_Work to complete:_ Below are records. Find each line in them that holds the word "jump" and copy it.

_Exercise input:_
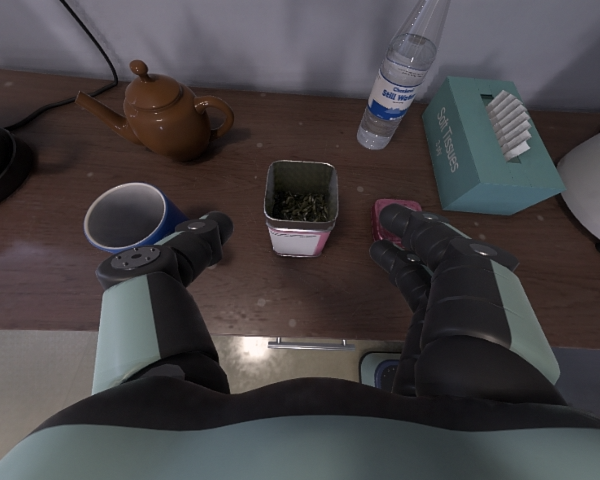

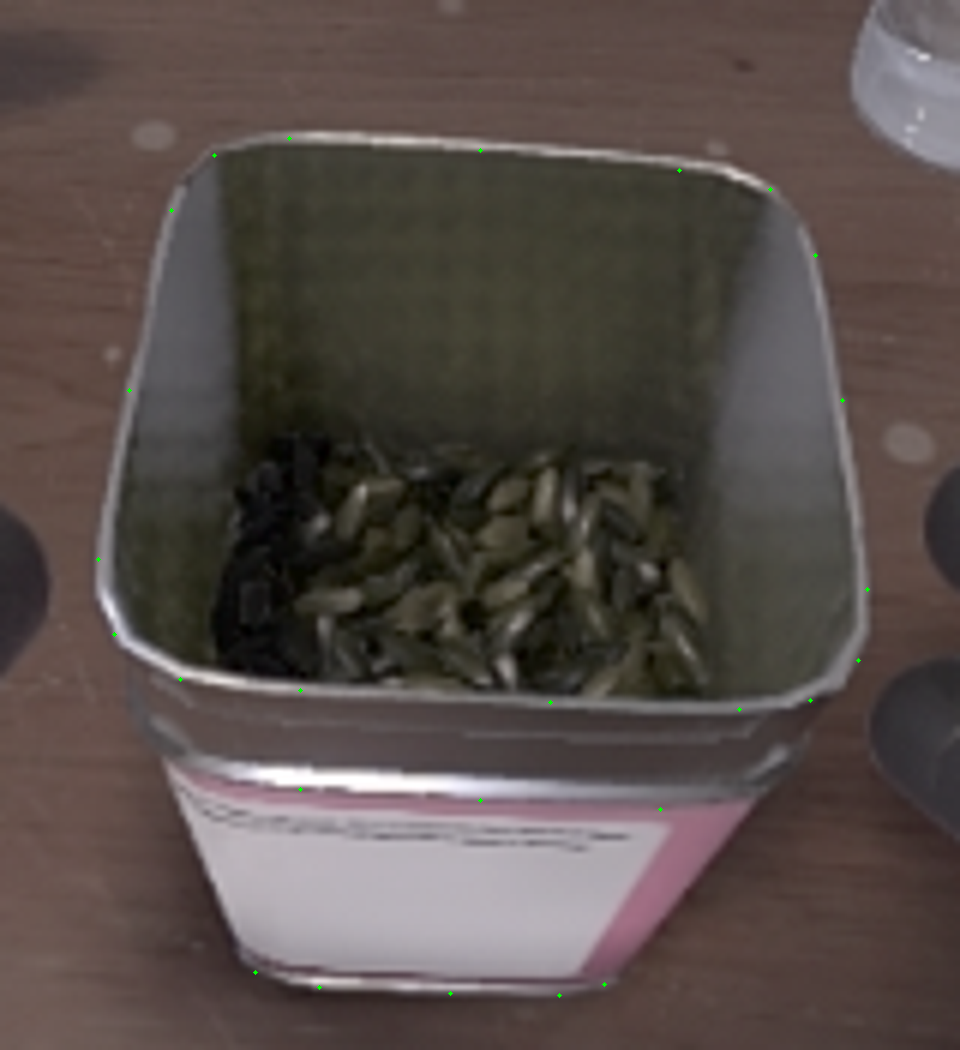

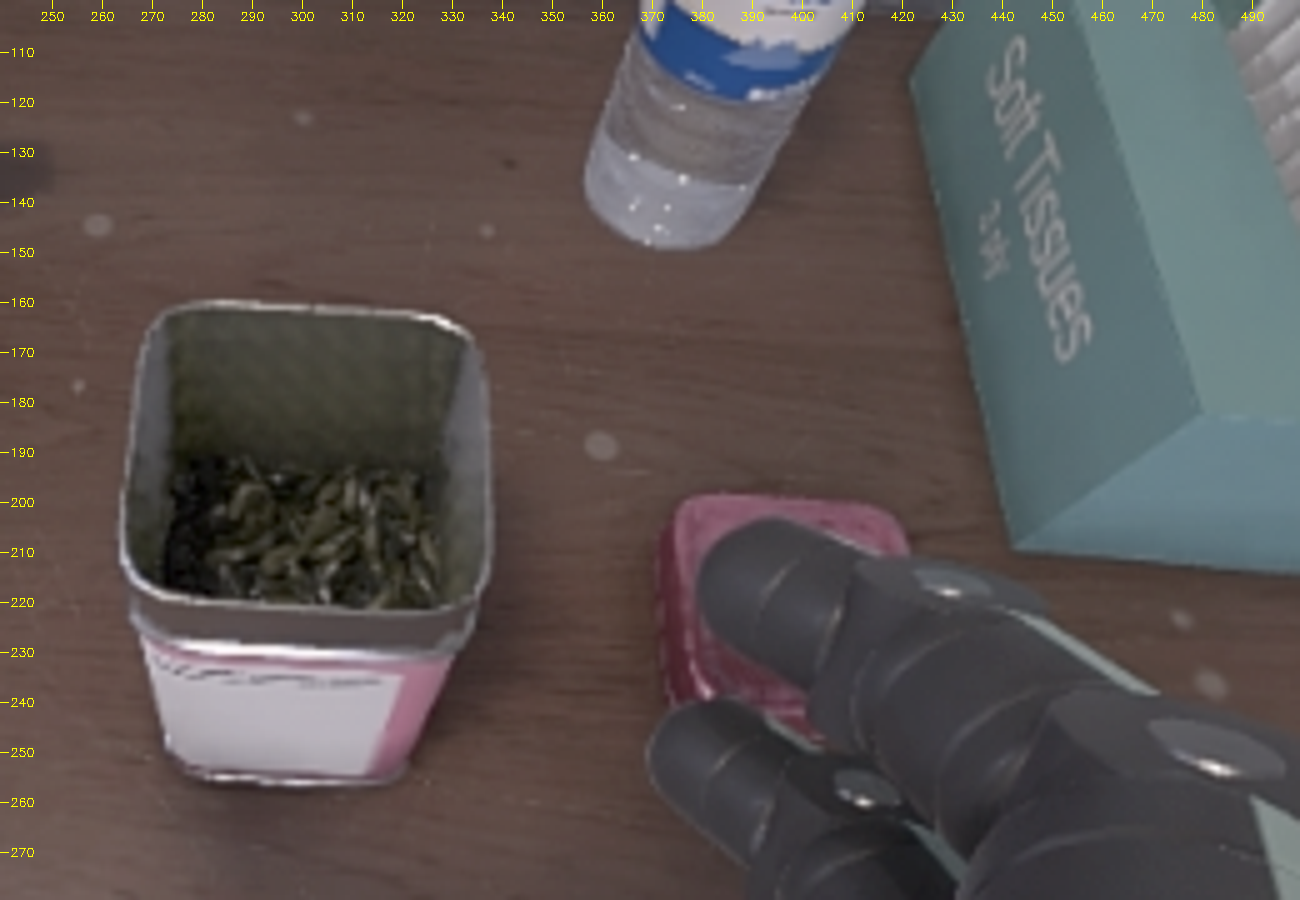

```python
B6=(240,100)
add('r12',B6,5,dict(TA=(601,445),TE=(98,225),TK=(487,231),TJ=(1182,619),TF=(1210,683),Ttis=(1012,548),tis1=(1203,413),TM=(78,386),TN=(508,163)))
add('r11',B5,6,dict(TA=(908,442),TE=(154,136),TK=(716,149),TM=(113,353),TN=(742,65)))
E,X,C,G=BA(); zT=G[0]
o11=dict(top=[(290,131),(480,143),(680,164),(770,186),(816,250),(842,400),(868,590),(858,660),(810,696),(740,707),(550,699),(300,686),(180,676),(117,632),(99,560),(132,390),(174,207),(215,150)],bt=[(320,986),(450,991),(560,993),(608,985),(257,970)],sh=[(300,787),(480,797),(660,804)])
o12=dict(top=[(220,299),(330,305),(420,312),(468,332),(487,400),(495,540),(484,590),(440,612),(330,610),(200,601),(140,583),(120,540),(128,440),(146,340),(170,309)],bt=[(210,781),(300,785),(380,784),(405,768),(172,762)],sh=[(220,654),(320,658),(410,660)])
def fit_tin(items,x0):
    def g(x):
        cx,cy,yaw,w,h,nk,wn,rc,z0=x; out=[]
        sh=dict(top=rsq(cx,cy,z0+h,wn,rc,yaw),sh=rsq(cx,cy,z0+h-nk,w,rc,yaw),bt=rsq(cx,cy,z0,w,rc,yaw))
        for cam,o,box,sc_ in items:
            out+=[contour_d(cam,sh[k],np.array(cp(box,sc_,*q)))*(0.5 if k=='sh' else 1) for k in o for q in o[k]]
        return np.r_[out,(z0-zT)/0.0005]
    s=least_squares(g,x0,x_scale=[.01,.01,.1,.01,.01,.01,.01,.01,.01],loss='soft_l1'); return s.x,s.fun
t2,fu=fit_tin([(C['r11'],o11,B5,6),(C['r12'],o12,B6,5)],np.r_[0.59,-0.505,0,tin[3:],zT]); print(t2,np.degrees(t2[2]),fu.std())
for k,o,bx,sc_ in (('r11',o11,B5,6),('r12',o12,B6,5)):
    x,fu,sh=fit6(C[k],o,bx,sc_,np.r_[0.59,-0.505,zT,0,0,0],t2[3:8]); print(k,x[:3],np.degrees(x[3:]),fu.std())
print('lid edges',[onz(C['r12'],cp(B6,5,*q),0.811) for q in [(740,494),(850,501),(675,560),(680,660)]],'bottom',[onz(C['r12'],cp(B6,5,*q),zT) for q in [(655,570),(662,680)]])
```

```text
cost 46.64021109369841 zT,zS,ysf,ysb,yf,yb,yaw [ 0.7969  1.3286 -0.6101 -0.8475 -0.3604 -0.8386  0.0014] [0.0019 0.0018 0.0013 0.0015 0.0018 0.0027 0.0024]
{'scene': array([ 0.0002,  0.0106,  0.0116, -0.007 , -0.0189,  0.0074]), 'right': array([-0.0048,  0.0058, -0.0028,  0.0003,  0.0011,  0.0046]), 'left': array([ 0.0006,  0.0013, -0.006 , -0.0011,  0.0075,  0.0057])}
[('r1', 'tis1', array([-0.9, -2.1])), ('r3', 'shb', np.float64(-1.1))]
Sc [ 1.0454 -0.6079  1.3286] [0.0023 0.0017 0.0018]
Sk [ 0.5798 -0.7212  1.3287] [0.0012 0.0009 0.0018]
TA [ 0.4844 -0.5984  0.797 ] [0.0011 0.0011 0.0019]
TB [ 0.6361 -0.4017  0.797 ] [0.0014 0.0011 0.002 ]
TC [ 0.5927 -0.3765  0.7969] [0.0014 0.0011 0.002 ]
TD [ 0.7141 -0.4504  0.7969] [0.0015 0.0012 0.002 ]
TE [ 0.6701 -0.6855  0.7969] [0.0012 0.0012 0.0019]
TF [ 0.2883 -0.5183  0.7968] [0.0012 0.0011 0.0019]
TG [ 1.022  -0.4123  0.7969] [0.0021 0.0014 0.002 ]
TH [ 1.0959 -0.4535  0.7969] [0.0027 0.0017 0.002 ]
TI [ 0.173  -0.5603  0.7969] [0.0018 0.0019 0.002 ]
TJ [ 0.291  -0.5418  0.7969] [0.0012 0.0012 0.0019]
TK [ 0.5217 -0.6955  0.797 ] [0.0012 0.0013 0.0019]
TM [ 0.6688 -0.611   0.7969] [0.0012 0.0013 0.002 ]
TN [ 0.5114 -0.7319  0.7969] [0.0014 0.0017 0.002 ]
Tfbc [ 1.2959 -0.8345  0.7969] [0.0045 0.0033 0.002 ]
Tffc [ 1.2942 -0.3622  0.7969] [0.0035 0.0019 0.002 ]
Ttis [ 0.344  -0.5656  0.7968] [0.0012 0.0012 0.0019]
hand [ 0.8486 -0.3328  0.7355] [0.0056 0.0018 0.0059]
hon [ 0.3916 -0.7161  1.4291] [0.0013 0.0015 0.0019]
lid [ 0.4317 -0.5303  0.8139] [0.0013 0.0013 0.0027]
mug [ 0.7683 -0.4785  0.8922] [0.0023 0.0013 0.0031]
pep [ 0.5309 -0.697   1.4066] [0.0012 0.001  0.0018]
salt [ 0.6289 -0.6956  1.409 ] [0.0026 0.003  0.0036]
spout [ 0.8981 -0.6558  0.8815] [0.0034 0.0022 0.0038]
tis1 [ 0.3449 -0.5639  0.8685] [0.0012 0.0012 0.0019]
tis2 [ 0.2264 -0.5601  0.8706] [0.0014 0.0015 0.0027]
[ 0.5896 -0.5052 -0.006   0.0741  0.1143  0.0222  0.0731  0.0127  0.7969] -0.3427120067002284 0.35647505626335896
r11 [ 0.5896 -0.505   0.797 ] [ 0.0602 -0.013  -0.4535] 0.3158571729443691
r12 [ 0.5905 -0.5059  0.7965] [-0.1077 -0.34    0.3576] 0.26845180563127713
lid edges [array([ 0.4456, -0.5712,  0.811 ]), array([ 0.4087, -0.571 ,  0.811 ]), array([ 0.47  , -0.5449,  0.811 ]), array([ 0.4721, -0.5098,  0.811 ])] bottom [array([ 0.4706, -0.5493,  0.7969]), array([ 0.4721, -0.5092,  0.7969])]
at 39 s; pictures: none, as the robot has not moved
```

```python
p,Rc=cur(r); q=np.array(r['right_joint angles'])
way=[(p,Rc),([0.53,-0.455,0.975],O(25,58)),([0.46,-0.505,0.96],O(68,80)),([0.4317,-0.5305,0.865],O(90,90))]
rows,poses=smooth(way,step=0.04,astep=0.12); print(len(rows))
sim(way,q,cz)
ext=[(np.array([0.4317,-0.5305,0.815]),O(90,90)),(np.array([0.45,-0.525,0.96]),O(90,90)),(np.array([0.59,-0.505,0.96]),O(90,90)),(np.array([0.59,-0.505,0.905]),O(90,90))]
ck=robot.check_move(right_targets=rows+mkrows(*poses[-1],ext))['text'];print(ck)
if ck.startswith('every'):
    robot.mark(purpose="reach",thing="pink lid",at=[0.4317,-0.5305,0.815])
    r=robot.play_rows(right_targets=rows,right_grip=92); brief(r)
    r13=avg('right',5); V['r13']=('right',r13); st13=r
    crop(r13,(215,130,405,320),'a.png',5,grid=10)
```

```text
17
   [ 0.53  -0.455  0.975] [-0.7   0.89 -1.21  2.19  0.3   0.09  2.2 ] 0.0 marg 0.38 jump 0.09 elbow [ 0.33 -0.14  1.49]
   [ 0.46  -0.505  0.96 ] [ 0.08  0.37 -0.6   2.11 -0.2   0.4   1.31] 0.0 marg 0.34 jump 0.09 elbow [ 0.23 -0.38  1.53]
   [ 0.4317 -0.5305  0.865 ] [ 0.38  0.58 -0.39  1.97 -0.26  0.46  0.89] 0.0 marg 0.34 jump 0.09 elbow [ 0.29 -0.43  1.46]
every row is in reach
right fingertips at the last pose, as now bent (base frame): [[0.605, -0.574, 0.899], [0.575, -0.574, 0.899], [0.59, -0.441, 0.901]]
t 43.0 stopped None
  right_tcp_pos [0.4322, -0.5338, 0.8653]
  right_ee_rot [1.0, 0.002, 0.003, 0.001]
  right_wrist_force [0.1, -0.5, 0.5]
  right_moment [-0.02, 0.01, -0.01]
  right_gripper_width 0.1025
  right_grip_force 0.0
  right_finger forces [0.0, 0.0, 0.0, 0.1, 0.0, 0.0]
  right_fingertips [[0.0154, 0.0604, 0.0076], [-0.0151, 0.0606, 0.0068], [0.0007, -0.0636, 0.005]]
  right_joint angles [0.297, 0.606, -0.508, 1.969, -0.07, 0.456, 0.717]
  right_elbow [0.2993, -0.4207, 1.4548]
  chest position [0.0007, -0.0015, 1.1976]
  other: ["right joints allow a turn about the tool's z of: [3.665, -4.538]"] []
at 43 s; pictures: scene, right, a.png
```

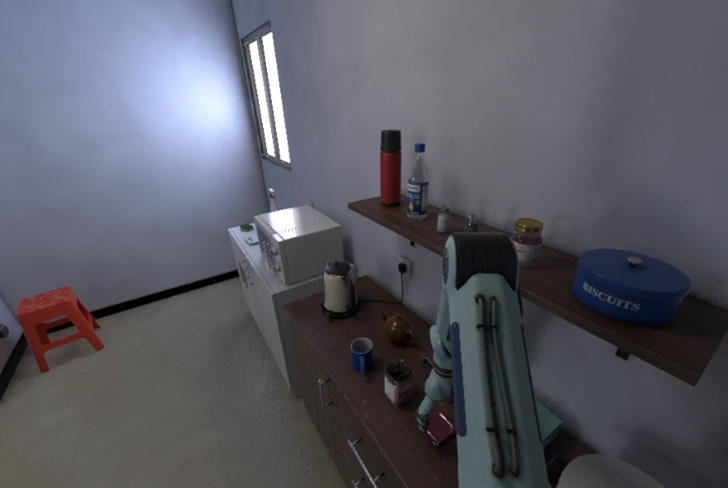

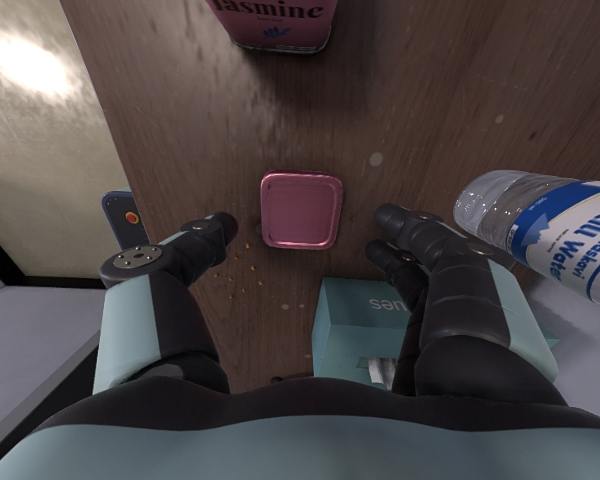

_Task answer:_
   [ 0.53  -0.455  0.975] [-0.7   0.89 -1.21  2.19  0.3   0.09  2.2 ] 0.0 marg 0.38 jump 0.09 elbow [ 0.33 -0.14  1.49]
   [ 0.46  -0.505  0.96 ] [ 0.08  0.37 -0.6   2.11 -0.2   0.4   1.31] 0.0 marg 0.34 jump 0.09 elbow [ 0.23 -0.38  1.53]
   [ 0.4317 -0.5305  0.865 ] [ 0.38  0.58 -0.39  1.97 -0.26  0.46  0.89] 0.0 marg 0.34 jump 0.09 elbow [ 0.29 -0.43  1.46]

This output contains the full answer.